My friend Gabi sent me a simple, gluten-free muffin recipe, knowing I would love it – and she was right! But I also love tweaking recipes to make them even healthier, when possible. So for this recipe, I added an extra banana to make it into a “banana muffin” (for a subtler flavor, remove 1 banana from the recipe) and added lots of extra nutritious ingredients (hemp seeds, turmeric, nuts, oats) to make it even more of a guilt-free treat. I also substituted honey and maple syrup for the sugar and added spices to “sweeten” the flavor without adding extra sugar. My friend’s recipe called for apple-cider vinegar and baking soda as the leavening agent, but I substituted them for baking powder. If you use vinegar + baking soda as your leavening agent, you need to bake the batter right away. Since I often bake 2 separate batches, my batter sits for a while, so in this case it’s always best to use baking powder since it’s a more stable leavening agent and can stand to wait a little before baking. The original recipe called for 1 ½ cups of almond butter, I mixed it up by adding almond meal, oats, hemp seeds and walnuts to the almond butter for extra flavor. I tried adding some protein powder to one batch but I could taste it in the muffin and didn’t like it, so I’ve added other good sources of protein, but feel free to experiment, this recipe is very flexible. You can also substitute peanut butter for the almond butter and add raisins or chopped prunes, or even chocolate chips if you need it to be a richer treat.

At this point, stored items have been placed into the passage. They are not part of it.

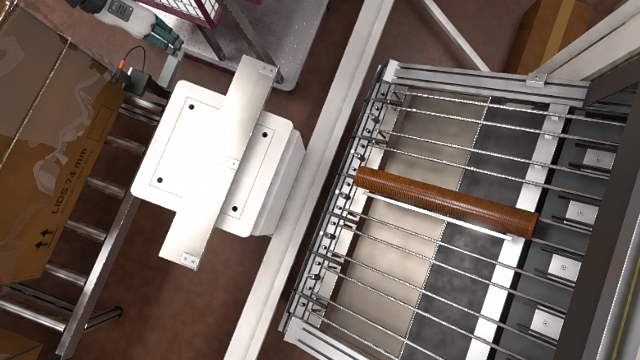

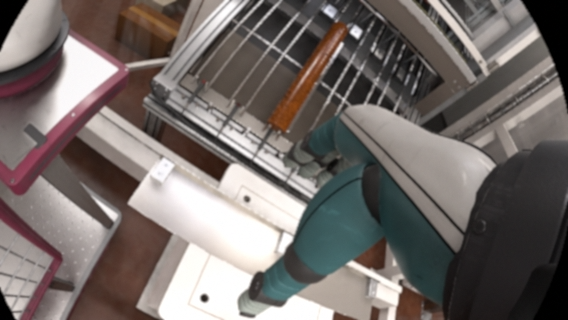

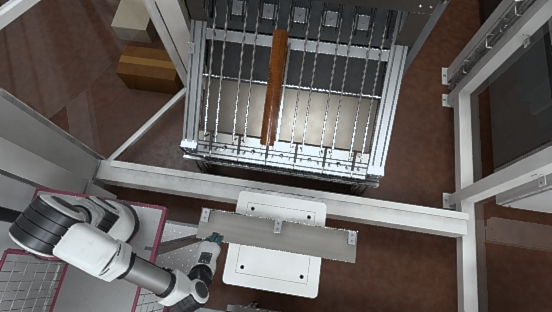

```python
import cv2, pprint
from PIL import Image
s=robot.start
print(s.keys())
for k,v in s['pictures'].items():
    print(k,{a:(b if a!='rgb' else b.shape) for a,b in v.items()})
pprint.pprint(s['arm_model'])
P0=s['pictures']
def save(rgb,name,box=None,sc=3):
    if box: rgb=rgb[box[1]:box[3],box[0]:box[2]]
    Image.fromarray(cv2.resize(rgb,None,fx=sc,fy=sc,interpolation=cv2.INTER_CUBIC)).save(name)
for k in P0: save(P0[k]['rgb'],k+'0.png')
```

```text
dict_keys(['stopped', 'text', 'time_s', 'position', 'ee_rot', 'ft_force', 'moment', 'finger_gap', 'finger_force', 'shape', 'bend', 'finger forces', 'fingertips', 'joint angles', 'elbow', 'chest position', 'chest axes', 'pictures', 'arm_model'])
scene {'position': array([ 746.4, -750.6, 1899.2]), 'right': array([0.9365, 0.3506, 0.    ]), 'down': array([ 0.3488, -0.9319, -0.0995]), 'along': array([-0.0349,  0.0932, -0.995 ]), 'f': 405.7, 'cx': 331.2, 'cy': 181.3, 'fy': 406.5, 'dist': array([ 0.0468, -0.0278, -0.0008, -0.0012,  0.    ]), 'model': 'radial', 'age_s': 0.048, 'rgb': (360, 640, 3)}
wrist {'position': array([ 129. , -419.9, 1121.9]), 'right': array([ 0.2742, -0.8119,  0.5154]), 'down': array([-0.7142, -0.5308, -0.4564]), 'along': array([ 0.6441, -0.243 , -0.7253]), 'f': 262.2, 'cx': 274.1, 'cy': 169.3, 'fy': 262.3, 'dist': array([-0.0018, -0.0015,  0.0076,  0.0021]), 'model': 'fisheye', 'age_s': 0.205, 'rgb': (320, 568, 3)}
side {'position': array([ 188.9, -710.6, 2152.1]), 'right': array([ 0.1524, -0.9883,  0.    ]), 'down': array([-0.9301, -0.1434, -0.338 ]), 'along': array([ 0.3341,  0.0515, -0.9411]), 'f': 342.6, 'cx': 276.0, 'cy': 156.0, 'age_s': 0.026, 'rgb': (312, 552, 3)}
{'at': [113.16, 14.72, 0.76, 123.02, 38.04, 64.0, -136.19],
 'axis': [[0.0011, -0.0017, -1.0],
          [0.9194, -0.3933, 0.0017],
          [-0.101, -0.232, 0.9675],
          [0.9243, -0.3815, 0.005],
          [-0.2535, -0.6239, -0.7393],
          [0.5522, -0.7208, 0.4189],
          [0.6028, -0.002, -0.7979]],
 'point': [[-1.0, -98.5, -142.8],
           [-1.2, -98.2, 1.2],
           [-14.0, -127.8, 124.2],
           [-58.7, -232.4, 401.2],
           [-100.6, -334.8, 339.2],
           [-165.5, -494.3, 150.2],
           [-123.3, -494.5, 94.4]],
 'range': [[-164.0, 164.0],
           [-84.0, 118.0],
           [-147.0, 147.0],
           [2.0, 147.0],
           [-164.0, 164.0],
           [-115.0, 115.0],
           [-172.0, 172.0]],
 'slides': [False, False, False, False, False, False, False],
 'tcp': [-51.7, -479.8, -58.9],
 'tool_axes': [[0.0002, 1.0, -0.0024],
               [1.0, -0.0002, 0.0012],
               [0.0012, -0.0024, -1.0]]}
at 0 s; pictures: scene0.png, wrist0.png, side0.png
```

Super Healthy Muffins (High Protein, Gluten-Free)
Yields: 2 dozen muffins
Prep time: 10 minutes
Cook time: 15 minutes
Temperature: 400◦F (200◦C)
- 3 bananas, mashed (use 4 if you want banana muffins)
- 3 large eggs
- ½ cup of almond meal (ground almonds)
- ½ cup of almond butter
- ½ – ¾ cups of walnuts, in pieces
- ½ cup of oats (gluten-free, steel-cut, not instant) – ground/powdered to use as a flour, plus extra whole oats for decoration
- ½ cup of hemp seeds
- 2 TBL of melted coconut oil, organic (more for greasing if not using muffin baking cups)
- 1 TBL of organic honey
- 1 TBL of maple syrup
- Note: you can use 2 TBLs of honey or maple syrup instead of a combination of them
- Dash of pink Himalayan salt
- ½ TBL of baking powder
- Note: you can substitute the baking powder for 1 ½ tsp of unfiltered apple cider vinegar with ¾ tsp of baking soda (but entire batter will need to be baked right away)
- Dash of turmeric (optional)
- ½ tsp of cinnamon (optional)
- ½ tsp of pumpkin spice (optional)
- Preheat oven to 400◦F (200◦C).
- Grind almonds and oats if needed ahead of time, chop walnuts, mash the bananas and set aside.
- Add the eggs to the mashed bananas and mix well until eggs are incorporated. Add the melted coconut oil and almond butter and mix until combined. Mix in remaining ingredients.
- Line muffin pan with baking cups (or use coconut oil to grease the pan).
- Note: if greasing the pan with coconut oil and not using muffin baking cups, you will need to carefully remove the muffins (with a rubber spatula or a knife) as soon as they come out of the oven, otherwise they will stick to the pan as they cool.
- Fill muffin pan and sprinkle whole oats on top for decoration (optional).
- Bake 400◦F (200◦C) for 15 minutes or until muffins are golden brown.
- Since this recipe uses natural and more perishable ingredients, it will not last more than a couple of days outside of the fridge. You can also freeze the remainder of the muffins if not serving them all right away (wrap them well and freeze, you can thaw it out in the fridge overnight or at room temperature for several hours).
I hope you enjoy this super healthy muffin recipe!